もしも力が欲しいなら、グルーヴァー公爵本人に、媚び諂ってくればいいものの。
「……」
ユルは今の状況がどういう意味を差しているのか、わかっていたのだろうか?
……わかっているんだろうな。いくら幼いとはいえ、ユルは頭がよく、察しのいい子供として小説では描かれていたもの。
「……ユル様、ひとつよろしいですか?」
ゆっくりとこちらを見上げたユルは、「なんですか」と静かに答えた。
その声音には、特に何の感情も感じられない。
この鍾乳洞のように、ただただ冷え切っているだけ。
「魔法が得意なのは結構ですが、決して見せびらかすものではありません、って以前授業で言いませんでしたか?」
「……覚えてはいます」
「だったらどうして守らなかったのですか?」
まさかそんなことを聞かれるとは思っていなかったのだろう。ユルは少し驚いたように目を見張った後。
「期待を裏切ってはいけませんから」
迷いなくそう答えた。
「だって、そういうものですよね。あの人たちは公子としての俺に期待をしている。だから、それにこたえるのは当然だと思うのですが、何か間違っていますか?」
小説の主人公だからと言って、こんなに小さい頃から、察しがいいキャラ出なくてはいけなかったのだろうか。
もっとのびのびと子供時代を過ごしていたら、あんなにヒロインだけを追い求めてるような主人公たちにはならなかったのではないだろうか。
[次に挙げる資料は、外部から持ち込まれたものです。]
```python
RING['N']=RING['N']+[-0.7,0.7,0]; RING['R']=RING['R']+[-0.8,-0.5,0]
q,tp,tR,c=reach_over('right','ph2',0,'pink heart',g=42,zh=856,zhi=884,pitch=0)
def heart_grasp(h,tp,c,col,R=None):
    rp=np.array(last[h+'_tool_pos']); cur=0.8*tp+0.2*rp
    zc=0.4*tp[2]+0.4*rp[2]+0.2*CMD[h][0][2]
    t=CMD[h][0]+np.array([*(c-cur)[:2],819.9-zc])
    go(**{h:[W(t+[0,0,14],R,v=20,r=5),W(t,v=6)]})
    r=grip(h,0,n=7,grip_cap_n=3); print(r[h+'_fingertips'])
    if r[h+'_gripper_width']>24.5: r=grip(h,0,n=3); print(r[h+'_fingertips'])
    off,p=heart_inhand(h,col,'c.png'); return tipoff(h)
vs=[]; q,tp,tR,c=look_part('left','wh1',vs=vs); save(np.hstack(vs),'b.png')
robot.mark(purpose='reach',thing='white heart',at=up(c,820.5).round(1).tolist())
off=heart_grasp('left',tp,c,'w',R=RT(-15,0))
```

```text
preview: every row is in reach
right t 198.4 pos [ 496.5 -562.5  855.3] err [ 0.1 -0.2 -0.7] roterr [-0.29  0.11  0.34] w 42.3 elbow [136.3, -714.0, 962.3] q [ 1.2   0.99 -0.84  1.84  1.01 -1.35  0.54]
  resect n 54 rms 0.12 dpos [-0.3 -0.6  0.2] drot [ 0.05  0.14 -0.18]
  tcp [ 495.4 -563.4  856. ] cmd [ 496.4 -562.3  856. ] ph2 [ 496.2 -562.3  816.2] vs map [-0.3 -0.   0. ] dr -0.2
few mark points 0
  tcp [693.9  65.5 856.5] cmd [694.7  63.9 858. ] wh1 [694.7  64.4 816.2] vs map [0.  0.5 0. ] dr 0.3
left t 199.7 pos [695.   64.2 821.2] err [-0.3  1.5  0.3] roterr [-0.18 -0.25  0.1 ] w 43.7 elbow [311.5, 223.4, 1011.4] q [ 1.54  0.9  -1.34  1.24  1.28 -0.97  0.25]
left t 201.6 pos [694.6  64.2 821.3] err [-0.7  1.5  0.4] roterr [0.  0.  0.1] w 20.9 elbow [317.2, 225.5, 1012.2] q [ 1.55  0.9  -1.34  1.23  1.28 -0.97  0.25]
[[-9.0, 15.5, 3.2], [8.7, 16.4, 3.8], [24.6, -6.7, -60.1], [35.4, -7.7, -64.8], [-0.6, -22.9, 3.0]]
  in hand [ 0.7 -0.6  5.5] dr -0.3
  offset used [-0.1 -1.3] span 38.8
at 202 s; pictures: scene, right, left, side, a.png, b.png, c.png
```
そんな風に思えて仕方がない。
『白愛』は終始暗め小説だったけれど、主人公たちが小さな幸せを感じる描写は、結構好きだったんだけどな……。
「ユル様」
「なんですか」
「魔法は奇跡ののような力だと言ったことは覚えていますか?」
「……はい、ソルが……ソルフィナ様が、いたずらでルスエル様を怪我させそうになった時に聞きました」
「ユル様は本当に記憶力がいいですね、その通りです」
以前、授業の中でソルフィナがルスエルの足を魔法でひっかけて遊んだ際に注意した時のことだ。
その時に魔法は決して、誰かに危害を加えるために使用するものではないということを教えたのだ。
「与えられたこの力は、皆が持っているものではありません。だからと言って、持っている人が、持っていない人たちのために、施しを与えるための道具でもありません」
「…………」
「奇跡とはそう何度も起こりません。魔法だって万能ではないのです。やれることもあれば、出来ないこともあります。知らず知らずの内に頼りきりになってしまえば、身を滅ぼす可能性だって、十分あることを覚えておいてください」
ユルがじっと私を見上げている。
翠色の瞳に、氷柱の光が反射して揺らめいているようにも見える。
私の言葉をきちんと理解しているのかはわからないけれど、目を逸らさないと言うことは少しは伝わっていると思ってもいいのかもしれない。
私は息を吐いて「つまりですね」と腰を曲げた。
急に距離を縮めてにっこりと微笑む私に、ユルは驚いたのか、びくっとしながら少しだけ後ろに下がった。
「あんな風に、頼まれたから見せるような力ではないということです。あなた自身が納得していない状態で、むやみに使ってしまうと、ありがたみが感じられなくなってしまいますよ」
「……先生だって、ソルたちに使ってるのに……」
「あれは愛を持って使っているからいいんです」
「…………」
言い切る私に、ユルは納得したのかしていないのかわからないような顔で「変なの」と呟いた。
「先生、そんな風に話せるなら、さっきの大人たちに言い返してやればよかったのに」
「さっきの大人? 言い返すって、何をですか?」
はて。という顔をしていれば、ユルは「先生が気にしてないならいい」と踵を返して歩き出した。
まさか、さっき散々嫌味を言われたから、それに対して言っているのかな?
少し首を傾げて、ユルの後姿を眺めてしまう。
だとしたら……そうだな。ちょっとだけ。
「待ってください、もしかして私を心配してくださったんですか?」
「心配したのではなく、先生って、頭の回転が速いときと遅いときの差が激しいのかなって」
「……ユル様、それはちょっと傷つきますよ……」
そこはかとなく、魔塔主の毒舌に似たものを感じつつ。
ちょっとだけ……嬉しい気持ちになりつつ、私はユルの隣についたのだった。